The European Union has formally launched an anti-subsidies probe into electric vehicles manufactured in China, setting in motion a one-year investigation that could see provisional measures such as countervailing duties imposed in the next nine months.
The probe, which was announced by European Commission President Ursula von der Leyen last month, will focus on new battery-powered electric vehicles (BEVs) and alleged subsidies granted by the Chinese state, a legal notice in the EU’s official journal confirmed Wednesday.
Though narrow in scope, the investigation focuses on a major global industry that has seen a massive rise in exports from China in recent years. Despite concerns in various sectors that Beijing could retaliate, the EU wants to act now given the precedent in other subsidized industries such as solar panels.
The notice says that the commission has gathered enough evidence to show that the carmakers have benefited from subsidies granted by the Chinese government. “Those subsidies have allowed the subsidized imports to rapidly increase their market share in the EU to the detriment of the Union industry,” it adds.
The support includes the direct transfer of funds, government revenue that hasn’t been collected and government provision of goods or services for less than adequate remuneration. The notice highlights evidence of “various grants, provision of loans, export credits and credit lines provided by State-owned banks or bonds underwritten by State-owned banks and other financial institutions at preferential terms.”

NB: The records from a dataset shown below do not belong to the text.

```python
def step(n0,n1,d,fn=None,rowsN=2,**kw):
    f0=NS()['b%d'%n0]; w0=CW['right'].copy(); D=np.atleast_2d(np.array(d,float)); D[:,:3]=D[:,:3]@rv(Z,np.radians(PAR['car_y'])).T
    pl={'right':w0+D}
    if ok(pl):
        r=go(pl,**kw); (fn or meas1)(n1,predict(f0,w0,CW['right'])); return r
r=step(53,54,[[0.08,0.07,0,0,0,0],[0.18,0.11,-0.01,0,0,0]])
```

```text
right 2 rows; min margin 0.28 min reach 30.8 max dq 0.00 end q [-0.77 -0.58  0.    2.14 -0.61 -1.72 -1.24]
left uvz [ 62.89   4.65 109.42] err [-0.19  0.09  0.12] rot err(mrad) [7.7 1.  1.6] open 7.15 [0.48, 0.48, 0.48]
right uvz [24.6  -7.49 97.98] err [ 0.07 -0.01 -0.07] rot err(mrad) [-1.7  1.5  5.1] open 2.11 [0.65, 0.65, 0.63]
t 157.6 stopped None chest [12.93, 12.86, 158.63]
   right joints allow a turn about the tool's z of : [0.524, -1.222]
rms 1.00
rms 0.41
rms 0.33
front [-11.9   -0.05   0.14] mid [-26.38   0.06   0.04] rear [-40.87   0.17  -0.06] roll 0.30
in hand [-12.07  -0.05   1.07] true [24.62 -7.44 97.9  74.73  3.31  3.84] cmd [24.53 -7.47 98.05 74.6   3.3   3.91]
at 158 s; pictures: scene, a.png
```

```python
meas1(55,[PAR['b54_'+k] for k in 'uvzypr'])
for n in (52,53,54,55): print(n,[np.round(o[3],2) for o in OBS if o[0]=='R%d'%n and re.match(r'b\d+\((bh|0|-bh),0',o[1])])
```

It also mentions income tax reductions and exemptions, as well as “dividend tax exemption, import and export tax rebates; VAT exemptions and rebates; and government provision of goods (such as raw and input materials as well as components).”
The investigation will focus on new BEVs designed to carry nine people or less, including the driver. The notice doesn’t name specific producers, but the probe will focus on all manufacturers in China that export to the EU, including Tesla Inc. and major Chinese brands such as BYD Co., SAIC Motor Corp. and Nio Inc.
China described the investigation as solely based on assumption and lacking sufficient evidence, according to a statement from the Ministry of Commerce on Wednesday. Beijing expressed strong dissatisfaction with the move, which it said will seriously disrupt the global automotive supply chain and have a negative impact on China-EU economic relations.
“China’s electric vehicle market is a very competitive market, and it is by no means supported and protected by subsidies,” the China Association of Automobile Manufacturers said in a statement on Wednesday. China produces high-quality, low-price cars with technology innovation and accumulated advantages of a complete supply chain, the China Chamber of Commerce for Import and Export of Machinery and Electronic Products said in a separate statement.
The probe covers the period from Oct. 1 2022 to Sept. 30 2023 and the assessment of injury and countervailing measures will cover the period from Jan. 1 2020 until the end of the investigation.
Any countervailing measures would depend on the level of subsidization that is determined and the extent to which that has undercut manufacturers in Europe. In recent probes of other sectors such as e-bikes and fiber-optic cables, the EU discovered subsidy margins ranging from 4% to 17%, Bloomberg previously reported.
As part of the probe, the EU will be looking to gather evidence and testimony from all relevant parties, the notice said.